= Banal Story =

Short story by Ernest Hemingway

"Banal Story" is a short parody written by Ernest Hemingway which appeared in the spring/summer 1926 issue of The Little Review. and the following year (with slight modifications) in the collection Men Without Women.

==Plot summary==
It depicts a character reading The Forum. The beginning of the story contains a series of hypothetical questions from the fictional copy of The Forum the character is depicted as reading. The story ends with Hemingway describing the death of a famous bullfighter named Manuel Garcia Maera (1896-1924), in Triana, Seville and its aftermath.

==Analysis==
Phillip Yannella and Wayne Kvam wrote articles on "Banal Story", in the Fitzgerald/Hemingway Annual and subsequently a chapter on the story appeared in Paul Smith's A Reader's Guide to the Short Stories of Ernest Hemingway, then George Monteiro's wrote an article: "The Writer on Vocation: Hemingway's "Banal Story'". The four sources form the story's current critical foundations. They establish the parallels between the stories in The Forum magazine and the death of "Maera", and offer detailed interpretations of the story as a parable and self-reflexive study of writing.

Susan Beegel worries that "Banal Story" will continue to be "neglected because it depends on readers' understanding numerous allusions to The Forum".

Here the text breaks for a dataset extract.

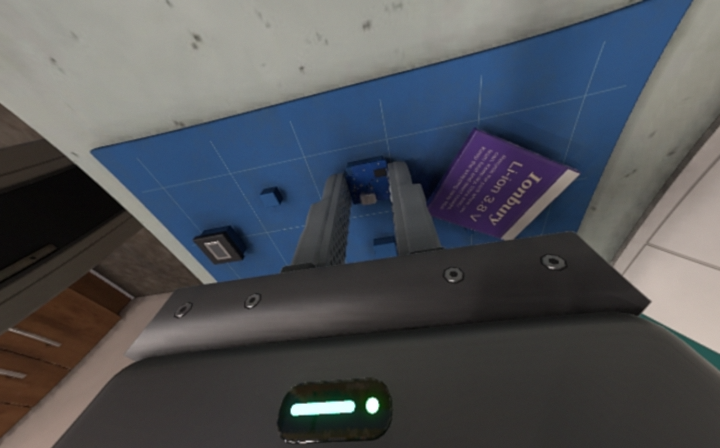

Critics question why the two contrasting parts exist in the story and how they relate or diverge from one to the other. Quimby Melton argues 'that the sections have a mutual purpose and dependence that establish the story's essential statement about the relationship of romance and realism.' As several scholars argue, the struggle between these two issues is an important theme of Hemingway's work. Therefore, for all its stylistic novelty, the theme of "Banal Story" resolutely places it with the concerns of Hemingway's larger body of work.